Cisco CEO John Chambers is claiming victory in the company’s battle with SDN. If you read or listened to his somewhat chilling comments during Cisco’s Q1, FY 2015 quarterly conference call this week, it’s “game over”:
We’re winning big-time on Application-Centric Infrastructure (ACI) and pulling away from the start-up competitors … we are not only pulling away from, I think, while they have news left on the table, I think, it’s game over, I think we have got them.
That’s up from 580 customers in Q4, FY 2014:
I give us very high marks on our execution… we are winning the SDN battle with Application-Centric Infrastructure.
And Cisco more than doubled the number of paying customers for the ACI controller, Application Policy Infrastructure Controller (APIC), in the product’s first full quarter of shipments.
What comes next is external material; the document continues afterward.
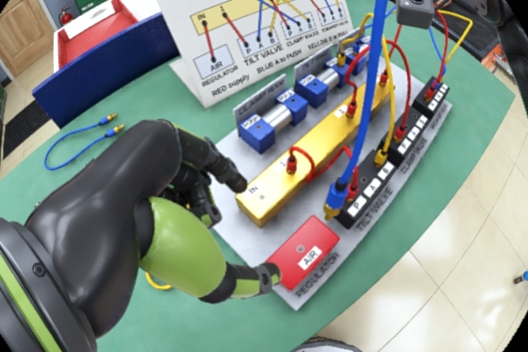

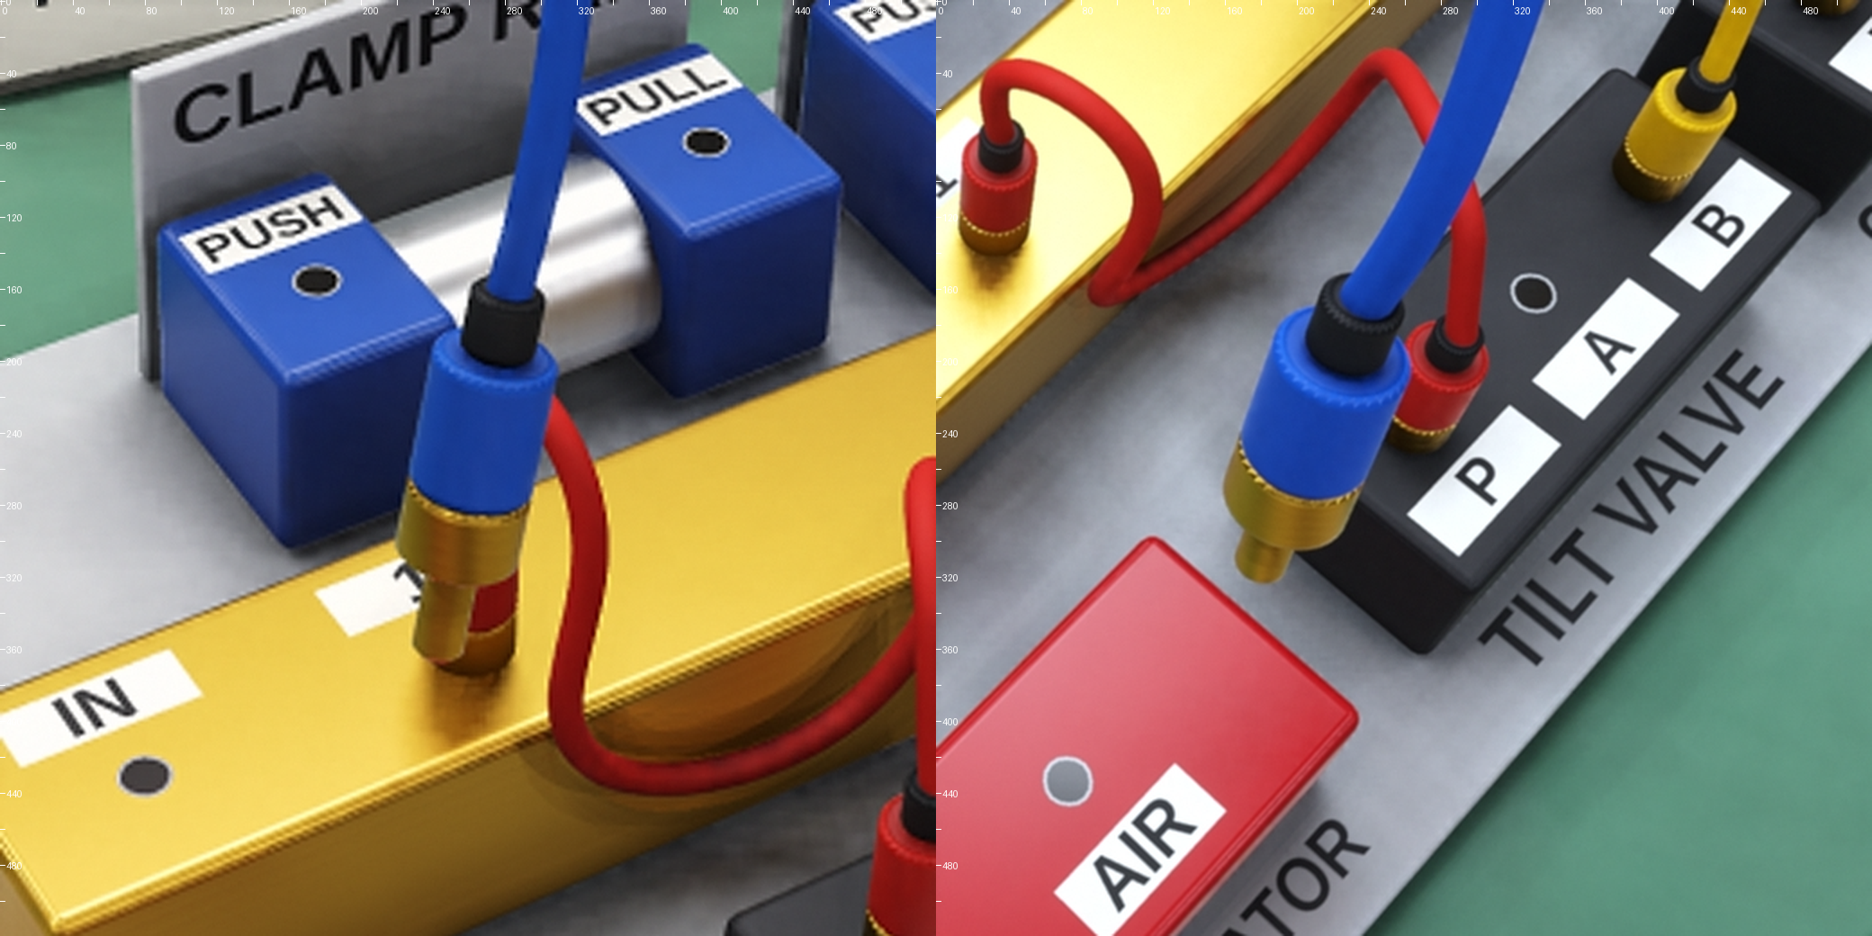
There were no numbers, however, on how many APIC customers there are.
Cisco also landed 600 new customers for the Nexus 3000 this quarter and saw double-digit order growth from the Nexus 3K, 7K, 9K and ACI combined, Chambers said:
Looking at our performance relative to one of our merchant (silicon)-based competitors making a lot of noise in this market: In Q3 FY ‘14, from a comparison perspective, we saw orders of the Nexus 3K and 9K… pass their total revenue for the first time. In Q1, orders for the Nexus 3K and 9K were approximately 50% larger than their reported total revenues. Yet again, in just one year, we have grown (to) where they had gotten to in the whole history of their company.
So after Cisco’s Q1 2015 results, Chambers and Co. are laughing in the face of SDN and the multivendor networking diversity that it could encourage:
A year ago we were fighting an SDN perception battle, with competitors using PowerPoint instead of products. Today with ACI, we are bringing programmability and automation to networking on a scale well beyond what competitors define as SDN.
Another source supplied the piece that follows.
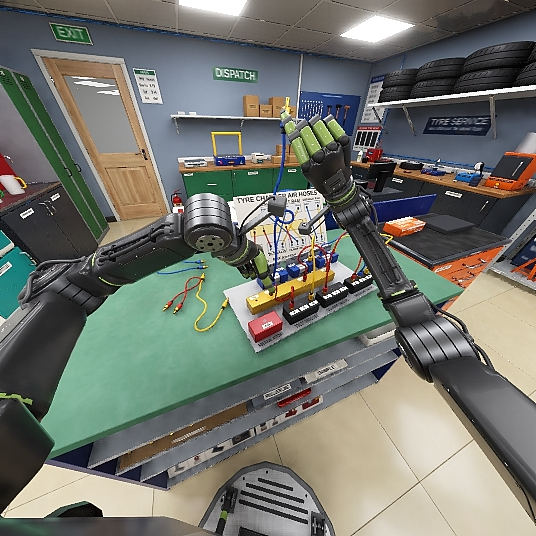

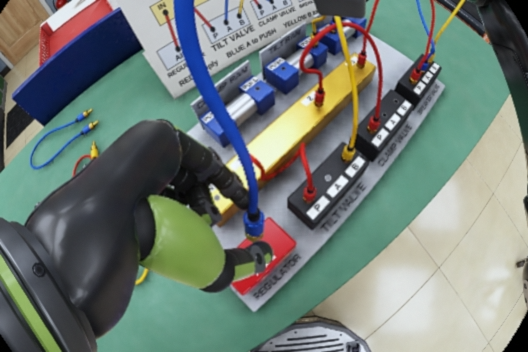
Most customers are no longer interested in piecing together disparate infrastructure from different vendors or buying standalone technology. They are digitizing their businesses, their cities and countries and want Cisco to be a strategic partner delivering solutions and business outcomes.
We are going to lead and breakaway from most every player in the enterprise and that applies across all products, including with our Applications-Centric Infrastructure enterprise, which is going great guns.
Is it SDN competitors or the SDN trend itself Cisco would rather defeat? From Chambers remarks, it sounds like the bigger opportunity for Cisco is the latter.